Some stores’ buyers were tougher than others, and this led to the establishment of an indie-bookstore hierarchy in our minds. The tougher the buyers were, the scarcer the store credit would be and the more likely it was the store would have special, expensive treasures we yearned for. (Could we have simply bought these books? Well, we were earning a graduate student stipend, which hovers somewhere around minimum wage.) We’d start with the more selective stores, and as our crate dwindled, we’d bring the dregs into Bookman’s, a statewide chain with low standards but which offered notoriously low amounts of credit. And Bookman’s selection was sizeable, but stocked mainly with what we knew were the dregs.

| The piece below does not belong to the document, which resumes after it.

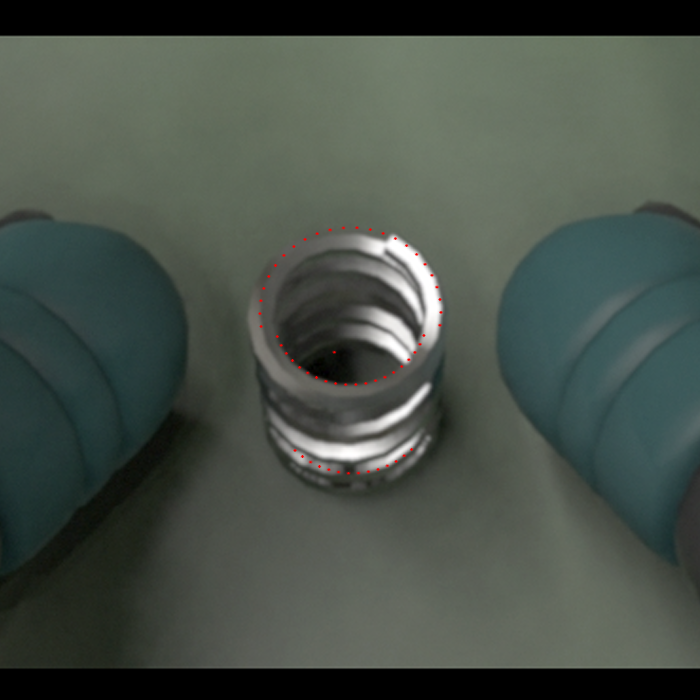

While the bookstores would sometimes quote a cash figure for the books they wanted to buy from us, they always offered far more in store credit. Invariably, we took the credit. We had a lofty notion that we were in this for the knowledge—for more books—not for money. In our rejection of cash, we would even semi-self-deprecatingly quote a line that Joan Didion quoted in Slouching Towards Bethlehem: “the hippies scorn money—they call it bread”.
The problem with cash is that it immediately shifted the terms of the game, and how who was winning and who was losing was assessed. When it was a matter of who ended up with the better books, we believed we were the clear victors. I took away all three volumes of Kolakowski’s Main Currents of Marxism for a hodgepodge of forgettable contemporary fiction that I salvaged from a Mormon thrift store: Me 1, Book Haven 0. But looked at from a more bottom-line oriented perspective, it was not so flattering. The bookstores was getting to mark up by at least 100 percent the books we brought them, after hours and hours of unpaid labor, and their employees got to spend their days reading books and judging the likes of us while we were out there doing the grunt work. Our uncompensated labor helped kept their store going, and all we got out of it were some esoteric scraps. And when the culture of independent bookstores were celebrated, none of that glory redounded to us. We had already pitted ourselves against them in our hearts, and we envied them too.
Because book arbitrage had become a demented hobby for us, we didn’t mind being paid in books—that translated into prestige with the right sort of audience. And we enjoyed the work for its own sake, and for the comforting illusions about ourselves we drew from it. But eventually, when we were no longer in the cloistered economy of graduate school and had to make our way in the real world, we discovered that unread books on the shelf don’t offer much sustenance and no one is nearly as impressed with our collections as we were with ourselves. Then the collections slowly get dismantled and sold, for real, and all the chimerical gains from our arbitrage are wiped out for good.